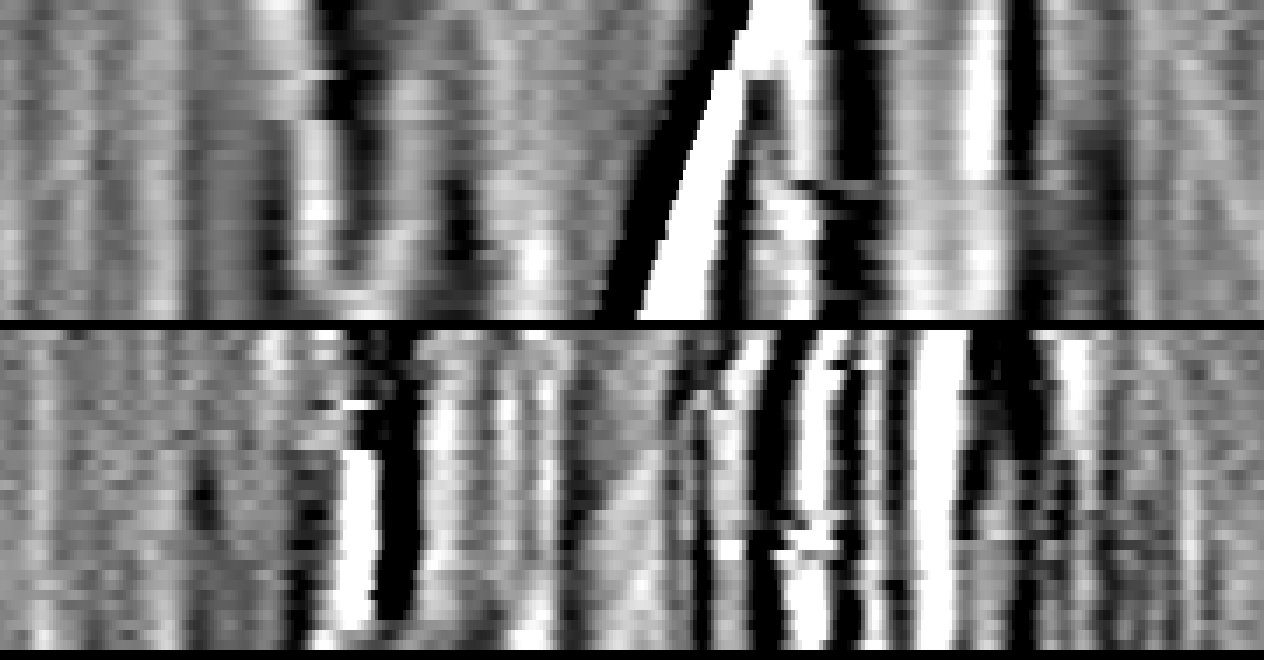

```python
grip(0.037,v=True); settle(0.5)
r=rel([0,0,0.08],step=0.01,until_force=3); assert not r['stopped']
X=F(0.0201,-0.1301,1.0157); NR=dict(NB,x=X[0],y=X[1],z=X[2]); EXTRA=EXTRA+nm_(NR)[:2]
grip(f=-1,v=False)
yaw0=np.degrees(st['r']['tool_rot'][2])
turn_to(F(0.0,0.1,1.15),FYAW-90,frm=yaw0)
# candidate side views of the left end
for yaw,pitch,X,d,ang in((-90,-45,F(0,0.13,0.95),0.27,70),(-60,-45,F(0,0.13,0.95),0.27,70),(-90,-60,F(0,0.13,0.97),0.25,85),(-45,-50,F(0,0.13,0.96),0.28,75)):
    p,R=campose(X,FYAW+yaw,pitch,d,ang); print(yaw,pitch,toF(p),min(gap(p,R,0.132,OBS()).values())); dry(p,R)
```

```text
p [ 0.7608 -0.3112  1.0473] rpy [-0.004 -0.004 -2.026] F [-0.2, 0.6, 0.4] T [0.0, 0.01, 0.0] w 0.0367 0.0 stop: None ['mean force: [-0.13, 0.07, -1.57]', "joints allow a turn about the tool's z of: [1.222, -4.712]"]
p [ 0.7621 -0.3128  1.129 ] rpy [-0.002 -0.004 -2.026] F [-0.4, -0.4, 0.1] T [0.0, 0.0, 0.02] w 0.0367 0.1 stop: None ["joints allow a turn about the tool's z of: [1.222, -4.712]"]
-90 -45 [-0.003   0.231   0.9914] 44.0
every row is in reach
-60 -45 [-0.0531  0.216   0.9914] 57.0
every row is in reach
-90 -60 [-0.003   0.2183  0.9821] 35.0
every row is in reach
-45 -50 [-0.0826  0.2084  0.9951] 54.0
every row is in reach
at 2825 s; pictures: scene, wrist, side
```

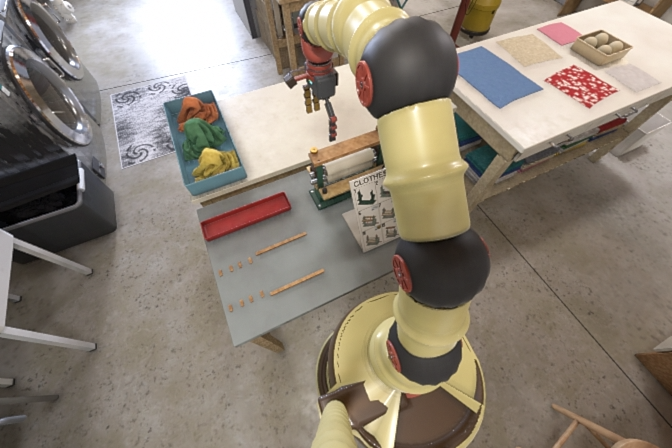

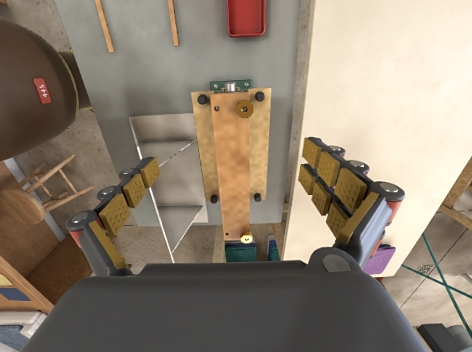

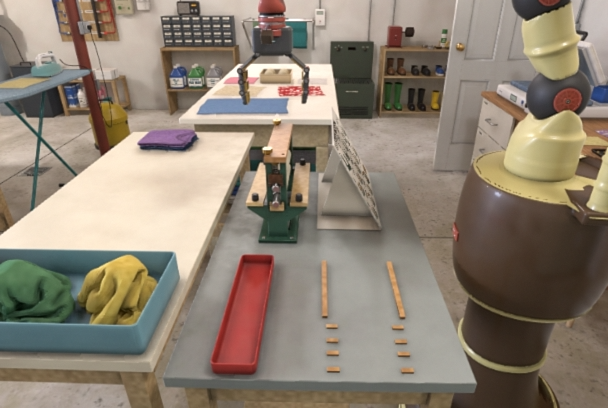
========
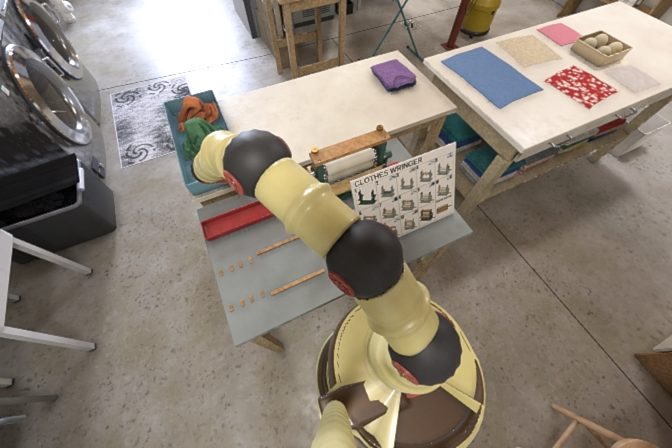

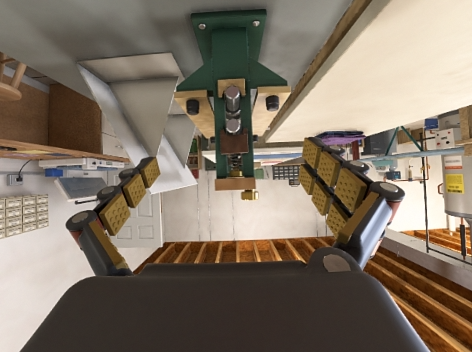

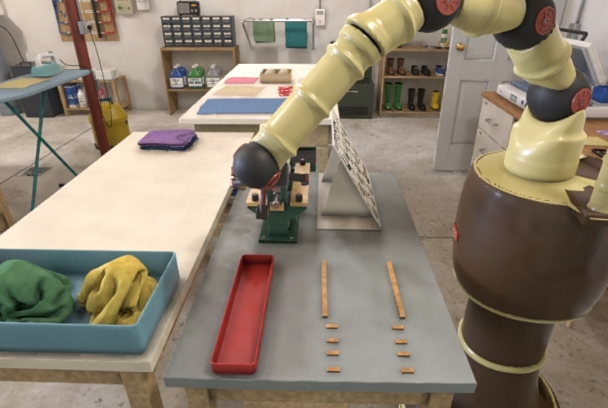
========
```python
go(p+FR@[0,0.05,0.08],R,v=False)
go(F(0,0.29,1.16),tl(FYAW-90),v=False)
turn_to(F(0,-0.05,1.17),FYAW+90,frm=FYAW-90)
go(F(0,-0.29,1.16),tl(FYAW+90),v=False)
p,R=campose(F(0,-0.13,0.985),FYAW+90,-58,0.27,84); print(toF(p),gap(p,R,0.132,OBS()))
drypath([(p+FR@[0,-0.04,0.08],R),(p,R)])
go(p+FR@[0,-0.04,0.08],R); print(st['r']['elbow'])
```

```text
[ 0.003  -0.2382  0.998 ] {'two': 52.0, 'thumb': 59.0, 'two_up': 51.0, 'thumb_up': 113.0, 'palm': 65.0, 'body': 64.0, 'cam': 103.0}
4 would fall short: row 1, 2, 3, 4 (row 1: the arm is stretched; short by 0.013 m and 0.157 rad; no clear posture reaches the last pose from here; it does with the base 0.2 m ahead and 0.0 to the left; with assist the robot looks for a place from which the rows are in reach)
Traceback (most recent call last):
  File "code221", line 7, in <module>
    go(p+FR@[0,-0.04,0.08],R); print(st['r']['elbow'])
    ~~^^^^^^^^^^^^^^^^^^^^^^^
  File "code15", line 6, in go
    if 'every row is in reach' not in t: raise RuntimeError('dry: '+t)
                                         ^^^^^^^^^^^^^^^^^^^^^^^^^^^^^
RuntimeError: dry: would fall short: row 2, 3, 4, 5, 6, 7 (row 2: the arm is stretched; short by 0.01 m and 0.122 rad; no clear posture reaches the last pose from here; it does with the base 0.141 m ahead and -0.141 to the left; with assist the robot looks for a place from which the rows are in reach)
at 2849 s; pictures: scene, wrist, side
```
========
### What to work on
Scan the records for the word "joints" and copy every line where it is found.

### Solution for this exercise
p [ 0.7608 -0.3112  1.0473] rpy [-0.004 -0.004 -2.026] F [-0.2, 0.6, 0.4] T [0.0, 0.01, 0.0] w 0.0367 0.0 stop: None ['mean force: [-0.13, 0.07, -1.57]', "joints allow a turn about the tool's z of: [1.222, -4.712]"]
p [ 0.7621 -0.3128  1.129 ] rpy [-0.002 -0.004 -2.026] F [-0.4, -0.4, 0.1] T [0.0, 0.0, 0.02] w 0.0367 0.1 stop: None ["joints allow a turn about the tool's z of: [1.222, -4.712]"]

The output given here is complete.